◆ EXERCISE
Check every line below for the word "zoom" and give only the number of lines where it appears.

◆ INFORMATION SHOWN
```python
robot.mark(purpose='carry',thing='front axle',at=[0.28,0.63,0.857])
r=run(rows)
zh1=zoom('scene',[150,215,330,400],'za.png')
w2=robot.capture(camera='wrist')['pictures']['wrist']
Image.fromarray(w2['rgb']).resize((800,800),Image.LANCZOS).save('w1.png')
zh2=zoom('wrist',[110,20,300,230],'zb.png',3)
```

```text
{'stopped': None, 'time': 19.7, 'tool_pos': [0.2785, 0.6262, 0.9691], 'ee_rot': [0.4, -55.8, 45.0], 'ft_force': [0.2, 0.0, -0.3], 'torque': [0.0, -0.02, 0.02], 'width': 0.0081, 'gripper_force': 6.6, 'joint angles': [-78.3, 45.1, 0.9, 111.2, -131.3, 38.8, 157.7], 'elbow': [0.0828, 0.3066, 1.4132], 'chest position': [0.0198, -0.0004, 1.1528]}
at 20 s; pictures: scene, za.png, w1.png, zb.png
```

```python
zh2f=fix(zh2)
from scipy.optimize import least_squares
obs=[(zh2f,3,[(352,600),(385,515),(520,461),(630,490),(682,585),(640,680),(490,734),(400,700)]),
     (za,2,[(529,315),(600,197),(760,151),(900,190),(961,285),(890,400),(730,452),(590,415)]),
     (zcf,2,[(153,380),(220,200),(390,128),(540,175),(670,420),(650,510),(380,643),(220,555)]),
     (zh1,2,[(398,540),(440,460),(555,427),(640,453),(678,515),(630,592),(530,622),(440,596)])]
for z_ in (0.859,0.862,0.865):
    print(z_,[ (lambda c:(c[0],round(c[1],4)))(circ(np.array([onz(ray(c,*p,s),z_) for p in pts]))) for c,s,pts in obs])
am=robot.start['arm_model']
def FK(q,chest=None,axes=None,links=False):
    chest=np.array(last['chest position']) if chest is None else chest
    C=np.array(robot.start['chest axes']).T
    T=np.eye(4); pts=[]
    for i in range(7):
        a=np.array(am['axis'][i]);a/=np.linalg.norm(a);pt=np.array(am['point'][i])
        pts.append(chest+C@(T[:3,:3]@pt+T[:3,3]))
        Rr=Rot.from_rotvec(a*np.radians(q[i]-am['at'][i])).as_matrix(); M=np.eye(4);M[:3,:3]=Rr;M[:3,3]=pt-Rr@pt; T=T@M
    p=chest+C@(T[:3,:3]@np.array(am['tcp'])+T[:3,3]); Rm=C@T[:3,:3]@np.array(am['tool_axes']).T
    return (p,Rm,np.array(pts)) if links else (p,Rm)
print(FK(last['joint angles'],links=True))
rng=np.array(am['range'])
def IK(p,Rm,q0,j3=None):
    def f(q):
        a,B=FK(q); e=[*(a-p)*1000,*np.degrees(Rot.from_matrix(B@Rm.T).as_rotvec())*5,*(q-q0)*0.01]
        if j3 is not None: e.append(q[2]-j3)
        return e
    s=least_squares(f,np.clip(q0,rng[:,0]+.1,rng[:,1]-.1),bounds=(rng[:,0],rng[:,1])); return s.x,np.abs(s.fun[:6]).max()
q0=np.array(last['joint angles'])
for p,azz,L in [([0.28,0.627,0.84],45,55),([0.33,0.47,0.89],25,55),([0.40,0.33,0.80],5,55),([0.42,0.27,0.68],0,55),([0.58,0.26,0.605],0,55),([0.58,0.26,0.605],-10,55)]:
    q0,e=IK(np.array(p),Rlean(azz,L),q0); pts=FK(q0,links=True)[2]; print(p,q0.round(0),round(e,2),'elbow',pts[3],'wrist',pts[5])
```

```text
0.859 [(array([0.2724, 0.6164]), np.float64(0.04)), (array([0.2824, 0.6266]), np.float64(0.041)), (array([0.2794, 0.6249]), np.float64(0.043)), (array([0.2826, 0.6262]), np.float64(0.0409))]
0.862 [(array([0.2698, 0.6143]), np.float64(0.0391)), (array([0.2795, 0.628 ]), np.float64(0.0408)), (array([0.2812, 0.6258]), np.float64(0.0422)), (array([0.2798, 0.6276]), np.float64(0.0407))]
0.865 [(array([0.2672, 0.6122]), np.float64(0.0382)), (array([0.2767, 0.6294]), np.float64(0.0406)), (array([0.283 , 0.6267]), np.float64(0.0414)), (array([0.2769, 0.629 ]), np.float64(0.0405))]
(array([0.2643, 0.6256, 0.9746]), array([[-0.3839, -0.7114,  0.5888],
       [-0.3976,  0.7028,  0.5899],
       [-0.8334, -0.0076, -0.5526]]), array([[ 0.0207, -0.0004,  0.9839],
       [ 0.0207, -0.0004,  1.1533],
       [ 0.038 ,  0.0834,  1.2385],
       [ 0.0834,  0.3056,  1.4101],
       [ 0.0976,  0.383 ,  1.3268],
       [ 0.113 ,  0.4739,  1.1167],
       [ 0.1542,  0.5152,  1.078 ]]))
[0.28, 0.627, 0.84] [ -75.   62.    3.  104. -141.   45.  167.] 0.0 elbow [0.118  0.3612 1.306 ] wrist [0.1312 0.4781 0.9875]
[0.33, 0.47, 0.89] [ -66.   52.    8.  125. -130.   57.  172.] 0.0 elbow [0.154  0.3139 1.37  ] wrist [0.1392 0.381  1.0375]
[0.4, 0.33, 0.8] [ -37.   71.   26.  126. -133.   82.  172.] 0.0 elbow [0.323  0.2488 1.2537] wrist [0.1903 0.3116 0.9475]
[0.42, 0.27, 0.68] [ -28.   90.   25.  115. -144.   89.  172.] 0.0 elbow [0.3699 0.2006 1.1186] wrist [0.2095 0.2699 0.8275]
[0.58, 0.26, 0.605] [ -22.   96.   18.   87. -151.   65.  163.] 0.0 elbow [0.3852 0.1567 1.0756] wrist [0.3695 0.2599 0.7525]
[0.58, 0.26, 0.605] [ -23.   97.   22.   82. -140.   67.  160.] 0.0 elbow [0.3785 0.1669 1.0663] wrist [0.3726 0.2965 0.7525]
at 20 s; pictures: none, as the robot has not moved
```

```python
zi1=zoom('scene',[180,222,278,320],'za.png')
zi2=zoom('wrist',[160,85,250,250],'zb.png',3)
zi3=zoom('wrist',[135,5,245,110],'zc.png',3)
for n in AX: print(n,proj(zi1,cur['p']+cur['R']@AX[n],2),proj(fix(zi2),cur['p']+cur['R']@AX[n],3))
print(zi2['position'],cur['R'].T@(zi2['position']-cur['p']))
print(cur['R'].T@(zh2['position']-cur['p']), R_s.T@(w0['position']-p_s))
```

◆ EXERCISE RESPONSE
5